Здесь, на краю Отчизны, на живописнейшем берегу, и местах, так непохожих на наши, нарымские, он чувствует себя превосходно, все для него тут полно таинственности, трепетности. Вот лишь дневная жара, духота мешают. Но близость широкой реки все же спасает. А ночами даже приходит прохлада, и можно забыться во сне.
Однако, как бы ни был великолепен Амур, который и Чехова в свое время поверг в восторг небывалый, сколько бы ни открывалось здесь чудного, первозданного, — я знаю, что Владимир Григорьевич тайно уже вздыхает по обским ярам, полноводным протокам, озерам, поросшим густущей, как львиные гривы, осокой, тоскует по тымским лесам, по васюганским болотам, где он находился последние годы безвылазно. У него это вроде жажды или легкого голода: будто и сыт уже заморскими блюдами, и пьян от чужого вина, но хочется… какой-нибудь сельди с картошкой.
— Вот и со мной то же самое первые годы происходило, — говорю ему искренне. — Кругом сплошное очарование — и степи, и сопки, и горы, такой же простор немеренный, как и у нас в Сибири, река — одна из самых могучих в мире. Но запахнет весной, после ухода льда, свежим илом, потянет болотцем — и мысленно там уже, где-нибудь на Оби, на стрижином яру… Ветер тебе навстречу, волны шипят у ног, а простору водному нету конца!

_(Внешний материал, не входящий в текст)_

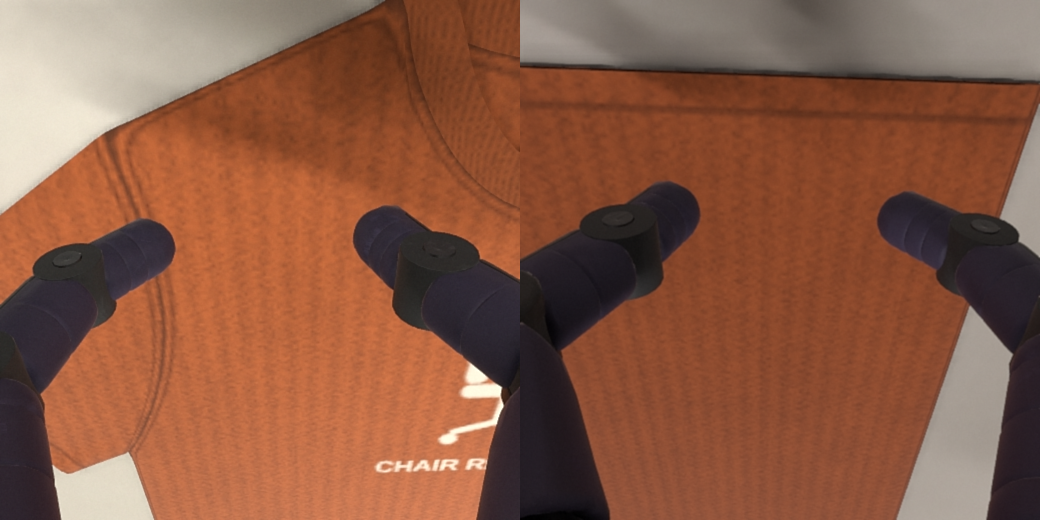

— Неужто и ты не привык к этой райской земле? — удивился Гроховский.
— Привык. Но душой не прирос. Стараюсь, а ничего не могу с собой сделать.
— Поедем на новое лето с тобой в Нарым. Посибирячим до посинения пупа!

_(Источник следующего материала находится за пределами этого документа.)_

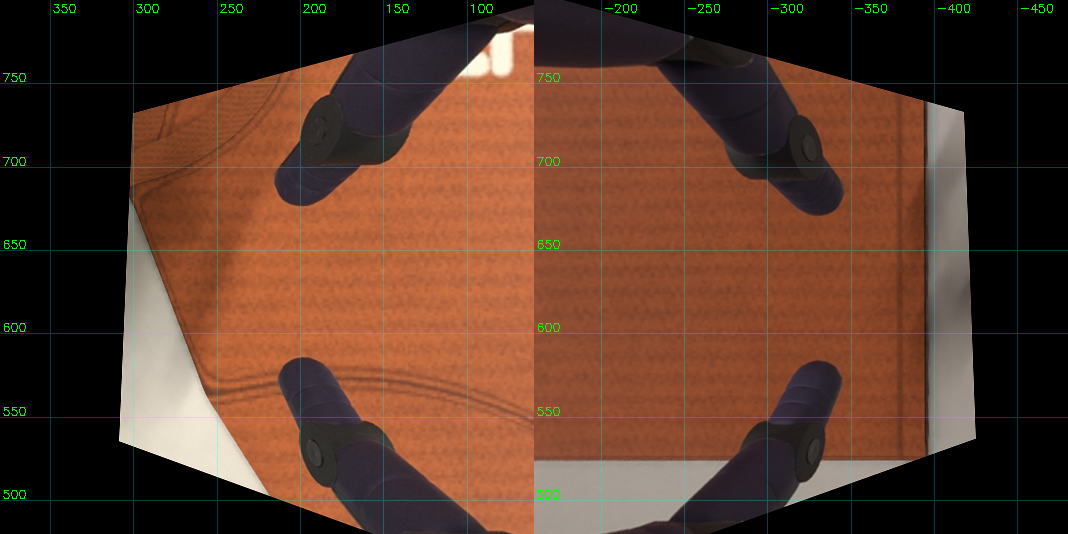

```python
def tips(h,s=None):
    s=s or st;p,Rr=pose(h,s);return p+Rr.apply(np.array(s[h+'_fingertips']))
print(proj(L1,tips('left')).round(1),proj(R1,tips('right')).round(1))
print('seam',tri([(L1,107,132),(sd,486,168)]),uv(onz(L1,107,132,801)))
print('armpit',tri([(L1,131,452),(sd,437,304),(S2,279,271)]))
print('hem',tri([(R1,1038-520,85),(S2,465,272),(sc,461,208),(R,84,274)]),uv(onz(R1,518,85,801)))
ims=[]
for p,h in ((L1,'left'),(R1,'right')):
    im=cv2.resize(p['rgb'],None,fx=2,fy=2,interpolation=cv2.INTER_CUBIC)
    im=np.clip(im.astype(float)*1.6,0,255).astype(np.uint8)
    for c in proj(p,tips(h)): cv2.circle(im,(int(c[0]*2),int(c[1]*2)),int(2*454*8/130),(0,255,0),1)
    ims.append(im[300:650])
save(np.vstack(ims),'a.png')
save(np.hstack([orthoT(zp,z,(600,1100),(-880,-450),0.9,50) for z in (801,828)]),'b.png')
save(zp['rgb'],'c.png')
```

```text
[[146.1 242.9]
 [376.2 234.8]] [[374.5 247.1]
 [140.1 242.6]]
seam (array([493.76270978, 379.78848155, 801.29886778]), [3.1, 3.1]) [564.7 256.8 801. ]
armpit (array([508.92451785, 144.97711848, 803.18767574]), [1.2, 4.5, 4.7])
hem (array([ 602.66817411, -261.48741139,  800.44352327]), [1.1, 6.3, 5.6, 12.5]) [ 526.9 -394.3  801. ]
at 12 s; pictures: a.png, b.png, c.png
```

Он воспел свою родину в лучших полотнах, запечатлел ее нынешний бурный день в листах графики. С первых скважин и первых палаток он там, у нефтяников и геологов, рыбаков и охотников. Москва признала его, и уж шли разговоры о том, чтобы представить художника к ордену…
Мой друг в сорок втором уходил на фронт добровольцем сразу после десятого класса. Когда мы купаемся с ним без одежды, я всякий раз смотрю на его ранение: пуля прошла грудь навылет, счастливо угодила по диафрагме, не задев ни ребер, ни позвоночника. Всю войну он прошел до конца. Я читал его фронтовые письма к матери, сельской учительнице. Любящий сын и юный солдат насмерть стоял за победу, чтобы встретиться с милой родиной, матерью, которые были всегда в нем живы…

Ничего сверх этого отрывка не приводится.